Tiago Fernandes

Personal information
- Full name: Tiago Fernandes dos Santos e Sousa
- Date of birth: 20 November 1990 (age 34)
- Place of birth: Belo Horizonte, Brazil
- Height: 1.91 m (6 ft 3 in)
- Position(s): Midfielder

Youth career
- 2004–2005: Cruzeiro
- 2005–2006: PSV Eindhoven

Senior career*
- Years: Team / Apps / (Gls)
- 2006–2007: Cruzeiro
- 2007–2008: PSV Eindhoven
- 2008–2009: CFZ do Rio
- 2010–2011: CD Alcoyano B
- 2012–2013: FC 08 Villingen
- 2014: Miami Dade FC / 2 / (1)

= Tiago Fernandes (Brazilian footballer) =

Brazilian footballer (born 1990)

Tiago Fernandes dos Santos e Sousa (born 20 November 1990), also known as Tiago Fernandes, is a Brazilian footballer who plays as a midfielder.

==Youth==
Tiago Fernandes grow up in Belo Horizonte and was a promise star for the top rankings of Cruzeiro youth program before joining the Netherlands top team PSV Eindhoven in 2007.

==Career==
On 27 November 2006, days after completing his 16th birthday, Tiago Fernandes signed his first professional contract with Cruzeiro. After spending the 2006 and 2007 season with Cruzeiro, Tiago Fernandes made a move to Europe and stayed one year and six months with PSV Eindhoven in the Netherlands.

In February 2008, under the command of Caco Espinoza Tiago played one season with Centro de Futebol Zico Sociedade Esportiva in Brazil.

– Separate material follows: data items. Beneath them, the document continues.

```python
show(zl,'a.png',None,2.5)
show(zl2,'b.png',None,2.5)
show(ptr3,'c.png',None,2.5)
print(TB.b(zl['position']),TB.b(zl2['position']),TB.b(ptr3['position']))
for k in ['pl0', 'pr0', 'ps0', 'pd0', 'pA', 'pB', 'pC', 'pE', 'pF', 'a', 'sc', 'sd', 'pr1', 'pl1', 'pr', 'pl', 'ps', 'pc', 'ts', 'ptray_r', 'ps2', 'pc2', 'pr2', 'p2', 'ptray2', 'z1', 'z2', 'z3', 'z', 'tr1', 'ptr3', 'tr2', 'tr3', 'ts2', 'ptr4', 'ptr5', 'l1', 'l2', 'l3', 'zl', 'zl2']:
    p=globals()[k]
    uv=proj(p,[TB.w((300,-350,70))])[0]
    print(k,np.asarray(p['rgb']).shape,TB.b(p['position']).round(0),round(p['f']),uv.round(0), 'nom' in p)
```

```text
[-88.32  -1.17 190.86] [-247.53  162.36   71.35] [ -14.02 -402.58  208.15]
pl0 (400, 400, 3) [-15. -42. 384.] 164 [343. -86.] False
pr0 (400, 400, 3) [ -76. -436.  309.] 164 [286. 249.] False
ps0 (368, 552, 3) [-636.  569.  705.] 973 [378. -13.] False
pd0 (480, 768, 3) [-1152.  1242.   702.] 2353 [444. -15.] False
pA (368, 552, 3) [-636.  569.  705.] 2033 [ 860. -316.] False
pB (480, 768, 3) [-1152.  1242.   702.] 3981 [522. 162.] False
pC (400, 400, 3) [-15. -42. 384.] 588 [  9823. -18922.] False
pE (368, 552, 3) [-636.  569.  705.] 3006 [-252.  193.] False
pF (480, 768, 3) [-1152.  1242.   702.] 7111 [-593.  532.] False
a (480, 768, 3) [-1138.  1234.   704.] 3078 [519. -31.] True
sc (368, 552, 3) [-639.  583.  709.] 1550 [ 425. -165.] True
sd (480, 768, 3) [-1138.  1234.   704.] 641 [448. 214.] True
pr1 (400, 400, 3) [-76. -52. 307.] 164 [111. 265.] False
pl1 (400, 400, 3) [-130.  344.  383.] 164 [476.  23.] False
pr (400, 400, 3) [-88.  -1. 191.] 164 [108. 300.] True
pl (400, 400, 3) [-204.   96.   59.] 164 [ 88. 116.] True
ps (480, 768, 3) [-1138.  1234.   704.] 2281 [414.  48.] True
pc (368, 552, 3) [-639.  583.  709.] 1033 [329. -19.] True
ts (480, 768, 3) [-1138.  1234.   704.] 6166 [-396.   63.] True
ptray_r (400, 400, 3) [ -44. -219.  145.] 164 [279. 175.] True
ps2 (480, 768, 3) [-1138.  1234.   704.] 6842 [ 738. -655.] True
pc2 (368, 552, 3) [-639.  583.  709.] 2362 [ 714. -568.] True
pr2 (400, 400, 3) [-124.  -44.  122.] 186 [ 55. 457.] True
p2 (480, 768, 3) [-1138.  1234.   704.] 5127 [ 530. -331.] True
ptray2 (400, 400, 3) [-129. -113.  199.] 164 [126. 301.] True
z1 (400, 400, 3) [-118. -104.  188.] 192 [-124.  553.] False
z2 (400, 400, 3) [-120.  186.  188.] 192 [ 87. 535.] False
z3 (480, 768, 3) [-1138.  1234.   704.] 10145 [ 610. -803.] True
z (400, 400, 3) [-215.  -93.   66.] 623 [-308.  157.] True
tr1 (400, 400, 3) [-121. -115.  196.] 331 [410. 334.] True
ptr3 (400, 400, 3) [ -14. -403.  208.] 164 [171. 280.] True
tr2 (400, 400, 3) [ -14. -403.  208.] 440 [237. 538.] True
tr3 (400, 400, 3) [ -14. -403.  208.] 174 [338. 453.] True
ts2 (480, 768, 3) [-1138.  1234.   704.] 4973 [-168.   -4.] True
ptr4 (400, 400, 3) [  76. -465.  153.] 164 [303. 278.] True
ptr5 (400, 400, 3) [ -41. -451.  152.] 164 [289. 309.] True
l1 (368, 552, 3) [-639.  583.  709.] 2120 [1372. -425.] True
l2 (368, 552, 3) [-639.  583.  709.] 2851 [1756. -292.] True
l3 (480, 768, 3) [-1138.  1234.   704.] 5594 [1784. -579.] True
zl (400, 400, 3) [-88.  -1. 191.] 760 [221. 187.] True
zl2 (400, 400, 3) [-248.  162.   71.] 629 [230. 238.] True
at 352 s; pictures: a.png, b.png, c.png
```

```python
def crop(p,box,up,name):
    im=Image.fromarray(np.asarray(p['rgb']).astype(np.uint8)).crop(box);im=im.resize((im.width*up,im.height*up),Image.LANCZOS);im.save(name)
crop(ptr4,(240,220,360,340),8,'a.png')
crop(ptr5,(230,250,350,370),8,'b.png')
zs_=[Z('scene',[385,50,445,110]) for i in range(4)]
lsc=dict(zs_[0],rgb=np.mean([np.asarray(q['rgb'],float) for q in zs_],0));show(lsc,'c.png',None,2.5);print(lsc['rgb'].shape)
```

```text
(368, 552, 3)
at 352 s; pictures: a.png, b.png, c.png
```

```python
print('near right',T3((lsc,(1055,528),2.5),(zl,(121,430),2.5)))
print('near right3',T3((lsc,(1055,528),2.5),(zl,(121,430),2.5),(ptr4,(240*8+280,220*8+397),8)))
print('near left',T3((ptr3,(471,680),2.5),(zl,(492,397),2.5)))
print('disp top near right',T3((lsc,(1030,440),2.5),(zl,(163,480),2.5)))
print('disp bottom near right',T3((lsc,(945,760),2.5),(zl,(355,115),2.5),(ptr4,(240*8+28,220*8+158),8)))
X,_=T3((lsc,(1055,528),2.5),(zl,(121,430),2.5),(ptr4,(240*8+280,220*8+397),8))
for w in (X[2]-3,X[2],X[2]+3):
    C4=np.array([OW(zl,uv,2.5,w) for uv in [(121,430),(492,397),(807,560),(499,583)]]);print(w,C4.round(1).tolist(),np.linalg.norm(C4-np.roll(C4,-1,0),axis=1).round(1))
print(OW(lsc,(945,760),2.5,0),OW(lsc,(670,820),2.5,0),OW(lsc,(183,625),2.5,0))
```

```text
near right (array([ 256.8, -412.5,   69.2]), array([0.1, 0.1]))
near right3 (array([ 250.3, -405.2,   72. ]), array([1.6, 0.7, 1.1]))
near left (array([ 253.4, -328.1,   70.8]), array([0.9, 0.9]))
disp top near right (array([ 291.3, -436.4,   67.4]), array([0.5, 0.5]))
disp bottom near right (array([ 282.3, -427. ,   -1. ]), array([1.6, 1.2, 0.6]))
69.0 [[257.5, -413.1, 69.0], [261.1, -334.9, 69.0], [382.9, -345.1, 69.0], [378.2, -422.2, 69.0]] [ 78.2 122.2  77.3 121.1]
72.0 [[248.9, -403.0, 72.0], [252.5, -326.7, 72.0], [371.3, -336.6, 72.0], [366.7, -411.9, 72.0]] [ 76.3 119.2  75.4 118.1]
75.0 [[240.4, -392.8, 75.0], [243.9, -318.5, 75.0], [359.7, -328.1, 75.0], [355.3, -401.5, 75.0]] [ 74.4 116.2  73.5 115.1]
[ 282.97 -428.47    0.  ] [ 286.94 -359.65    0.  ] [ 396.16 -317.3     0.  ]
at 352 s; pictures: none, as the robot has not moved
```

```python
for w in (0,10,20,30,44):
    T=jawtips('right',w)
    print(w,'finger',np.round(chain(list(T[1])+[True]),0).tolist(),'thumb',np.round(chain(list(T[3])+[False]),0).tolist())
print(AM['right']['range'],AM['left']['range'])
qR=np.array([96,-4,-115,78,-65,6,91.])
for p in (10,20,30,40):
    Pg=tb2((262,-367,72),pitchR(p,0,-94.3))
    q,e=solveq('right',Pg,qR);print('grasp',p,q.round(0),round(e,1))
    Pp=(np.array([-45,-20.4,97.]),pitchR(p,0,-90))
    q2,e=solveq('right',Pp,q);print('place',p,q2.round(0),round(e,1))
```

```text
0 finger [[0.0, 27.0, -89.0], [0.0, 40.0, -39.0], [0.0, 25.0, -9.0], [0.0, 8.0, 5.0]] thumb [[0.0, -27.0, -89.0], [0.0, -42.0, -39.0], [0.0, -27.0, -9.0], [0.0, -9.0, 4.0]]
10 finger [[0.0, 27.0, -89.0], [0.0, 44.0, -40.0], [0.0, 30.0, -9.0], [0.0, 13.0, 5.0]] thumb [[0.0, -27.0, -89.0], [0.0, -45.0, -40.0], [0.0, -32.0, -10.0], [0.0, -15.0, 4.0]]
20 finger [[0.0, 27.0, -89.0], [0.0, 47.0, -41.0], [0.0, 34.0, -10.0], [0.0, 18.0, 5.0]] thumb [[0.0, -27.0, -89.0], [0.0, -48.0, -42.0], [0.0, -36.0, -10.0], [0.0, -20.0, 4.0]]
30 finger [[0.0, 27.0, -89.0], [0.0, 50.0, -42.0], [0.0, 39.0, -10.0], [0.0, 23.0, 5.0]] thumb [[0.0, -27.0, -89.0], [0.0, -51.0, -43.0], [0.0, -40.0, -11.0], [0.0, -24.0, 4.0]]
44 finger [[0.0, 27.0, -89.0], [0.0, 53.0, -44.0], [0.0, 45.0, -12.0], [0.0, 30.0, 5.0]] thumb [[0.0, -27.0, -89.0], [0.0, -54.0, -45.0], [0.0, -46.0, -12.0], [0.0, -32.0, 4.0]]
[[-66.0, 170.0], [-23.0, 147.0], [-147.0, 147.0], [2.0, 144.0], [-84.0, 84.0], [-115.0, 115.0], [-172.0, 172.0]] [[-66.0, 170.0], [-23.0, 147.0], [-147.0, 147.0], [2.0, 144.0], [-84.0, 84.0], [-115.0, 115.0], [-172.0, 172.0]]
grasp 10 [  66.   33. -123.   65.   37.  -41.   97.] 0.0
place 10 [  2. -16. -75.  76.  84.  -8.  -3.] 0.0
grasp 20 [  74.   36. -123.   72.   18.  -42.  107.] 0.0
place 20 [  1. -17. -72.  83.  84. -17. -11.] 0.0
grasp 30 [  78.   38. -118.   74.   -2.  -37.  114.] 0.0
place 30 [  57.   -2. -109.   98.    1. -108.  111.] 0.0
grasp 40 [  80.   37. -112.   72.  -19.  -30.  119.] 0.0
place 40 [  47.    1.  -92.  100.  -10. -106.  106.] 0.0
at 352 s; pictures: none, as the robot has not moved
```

In 2010 Tiago made a move back to Europe and signed for CD Alcoyano in the Spanish second division before transferring to Oberliga club FC 08 Villingen in 2012.

In December 2013 Tiago Fernandes trialled with San Fernando CD of the Segunda División B.

On 20 May 2014, Tiago Fernandes made a move to United States and was signed by the Miami Dade FC.

==Personal life==
Tiago Fernandes was feature in the magazine Capricho in 2009.